- Directed by: Raymond Longford
- Written by: Raymond Longford; Lewis Scott;
- Based on: the novel by Maxwell Gray
- Starring: Harry Thomas; Arthur Shirley;
- Cinematography: Tasman Higgins
- Edited by: Tasman Higgins
- Production company: Fraser Film Release and Photographic Company
- Release date: 13 June 1914;
- Running time: 3,800 feet
- Country: Australia
- Languages: Silent film; English intertitles;
- Budget: £400
- Box office: £5,000

= The Silence of Dean Maitland (1914 film) =

The Silence of Dean Maitland is a 1914 Australian silent film directed by Raymond Longford. It is an adaptation of the 1886 novel of the same name by Maxwell Gray which was later filmed by Ken G. Hall in 1934. It is considered a lost film.

==Plot==
The Reverend Dean Maitland falls for Alma Lee and impregnates her, despite being engaged to another woman. Alma's father attacks Maitland and Maitland accidentally kills him in the struggle. His best friend, Dr Henry Everard is convicted of the crime and sentenced to twenty years in gaol. When Everard is released he comes to Maitland's church. The Dean confesses his guilt publicly and collapses and dies.

==Cast==
- Harry Thomas as Dean Maitland
- Gwil Adams as Lilian, Cyril's sister
- Nellie Brooks as Alma Lee
- Ada Clyde as Mrs. Lee
- Jack Goodall
- Rebe Grey as Marion Maitland
- Charles Keegan as Cyrill
- Nellie Kemberman as Cyril's mother
- Lottie Lyell as Marion Everhard
- James Martin as Ben Lee
- Arthur Shirley as Doctor Henry Everard
- Little Tuppeny Ellen Blood as Everard Maitland
- Charles Villiers as Judkins

==Production==
The movie was based on a play adaptation of the novel which had last appeared in Sydney in the 1890s. Longford signed a two-year contract with Fraser Film Company to write films from May 1914 at £1,000 a year. This adaptation of The Silence of Dean Maitland was the first script Longford submitted.

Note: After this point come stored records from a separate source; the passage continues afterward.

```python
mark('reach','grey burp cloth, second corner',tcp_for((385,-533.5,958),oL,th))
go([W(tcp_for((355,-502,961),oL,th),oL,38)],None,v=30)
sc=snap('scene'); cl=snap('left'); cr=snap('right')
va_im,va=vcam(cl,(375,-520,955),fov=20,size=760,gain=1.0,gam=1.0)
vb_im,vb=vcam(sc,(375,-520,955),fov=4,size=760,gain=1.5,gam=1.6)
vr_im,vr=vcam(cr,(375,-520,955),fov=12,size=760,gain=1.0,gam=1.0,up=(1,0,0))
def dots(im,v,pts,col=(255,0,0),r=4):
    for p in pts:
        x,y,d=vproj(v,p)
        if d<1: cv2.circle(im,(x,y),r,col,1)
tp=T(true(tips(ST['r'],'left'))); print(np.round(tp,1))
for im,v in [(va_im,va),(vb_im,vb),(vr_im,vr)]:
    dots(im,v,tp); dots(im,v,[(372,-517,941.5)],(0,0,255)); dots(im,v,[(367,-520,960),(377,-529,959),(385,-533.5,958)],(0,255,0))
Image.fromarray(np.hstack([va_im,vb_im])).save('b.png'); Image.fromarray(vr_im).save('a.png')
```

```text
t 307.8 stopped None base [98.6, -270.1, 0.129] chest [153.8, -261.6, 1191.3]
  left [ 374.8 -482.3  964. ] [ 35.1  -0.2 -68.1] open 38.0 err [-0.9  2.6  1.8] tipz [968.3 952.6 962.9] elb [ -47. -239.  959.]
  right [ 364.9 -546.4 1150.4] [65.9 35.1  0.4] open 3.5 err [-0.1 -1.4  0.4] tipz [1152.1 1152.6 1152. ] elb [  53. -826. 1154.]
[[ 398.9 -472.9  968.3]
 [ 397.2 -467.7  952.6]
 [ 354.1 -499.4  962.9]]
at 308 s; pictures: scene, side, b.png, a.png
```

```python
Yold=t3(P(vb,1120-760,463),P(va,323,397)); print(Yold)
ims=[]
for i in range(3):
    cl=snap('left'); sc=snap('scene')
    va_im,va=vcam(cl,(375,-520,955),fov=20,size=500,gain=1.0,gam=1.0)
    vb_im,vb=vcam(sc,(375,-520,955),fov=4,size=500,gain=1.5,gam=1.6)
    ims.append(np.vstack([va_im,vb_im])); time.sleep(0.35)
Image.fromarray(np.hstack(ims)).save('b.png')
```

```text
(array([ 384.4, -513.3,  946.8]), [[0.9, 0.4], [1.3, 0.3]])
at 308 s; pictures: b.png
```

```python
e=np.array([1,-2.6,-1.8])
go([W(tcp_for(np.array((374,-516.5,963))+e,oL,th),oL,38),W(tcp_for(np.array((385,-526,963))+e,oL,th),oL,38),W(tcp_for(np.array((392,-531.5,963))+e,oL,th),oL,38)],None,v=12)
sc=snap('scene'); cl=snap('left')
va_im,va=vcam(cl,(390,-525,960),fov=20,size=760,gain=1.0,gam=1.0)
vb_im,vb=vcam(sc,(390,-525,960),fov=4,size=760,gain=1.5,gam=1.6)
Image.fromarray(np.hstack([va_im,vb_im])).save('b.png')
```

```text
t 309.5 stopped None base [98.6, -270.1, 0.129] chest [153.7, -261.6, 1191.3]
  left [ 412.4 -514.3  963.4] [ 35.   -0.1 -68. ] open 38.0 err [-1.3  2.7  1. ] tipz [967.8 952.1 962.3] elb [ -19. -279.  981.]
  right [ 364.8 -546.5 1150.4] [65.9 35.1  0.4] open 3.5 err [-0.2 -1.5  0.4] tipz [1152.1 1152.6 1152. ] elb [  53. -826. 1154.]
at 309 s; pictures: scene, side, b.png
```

Entirely set in England, the film was shot on location in the grounds of Gladesville Mental Asylum in Sydney. According to The Bulletin, "despite the fact that Longford had no proper studio to work in (as a matter of fact, he had nothing more convenient than a backyard), it was completed in 21 days." Raymond Longford later alleged that "the Combine" refused to let him film in their Rushcutters Bay Studio.

Harry Thomas, who played the leading role, was a noted elocutionist.

The movie was reportedly one of the first to feature the close-up shot. However this is not true.

==Release==
Colin Fraser secured the Palace Theatre in Sydney for the film's release. However the Combine threatened to cancel its supply of further films to the theatre, and other theatres, if they showed the film. Longford sued for restraint of trade and lost.

Despite this the film was a considerable success at the box office. It also enjoyed a popular release in the UK.

The film was successfully previewed. One person recalled, "The picture finished to tremendous applause, and from that minute it was a great success. When we got down to the Pitt Street offices many exhibitors were there before us eager to book this winner."

In 1918 Archie Fraser claimed the movie was the most successful Australian film to date at the box office.

In 1925 Everyones called it "the first long-run production, having enjoyed a popularity expressed in years and not months... even to-day it is always assured of a profitable season wherever shown, even though the technique of production and photography have made vast strides in the interim. It was he who built the first motion picture studio in Australia."

===Critical===
The critic from The Sydney Morning Herald said that "the picture is well taken and the various roles are cleverly portrayed."

The Daily News said "the photographic and histrionic qualities of the production are excellent, the producer having not only kept closely to the text of the novel, but carefully selected his artists with a view to preserving the facial characteristics of the dramatis personae."

Variety said "There Is some good scenic photography, but the acting is a trifle "cheap." Henry Thomas.. could not refrain from looking Into the "eyes" of the camera at all times. The principal criticism Is the lack of growth of the Dean's children covering a long period of years. They never ceased to be children as the years passed."

==Legal dispute==
Fraser elected to pull out of the contract with Longford at the suggestion of exhibitor Henry Gee of Australasian Films. Longford tried to sue Gee for £1,000 for helping procure breach of contract but was not successful. He appealed the decision, but the court found against him again. The battle hurt Longford's career for a time – he made two short films, then had to leave for New Zealand to get finance.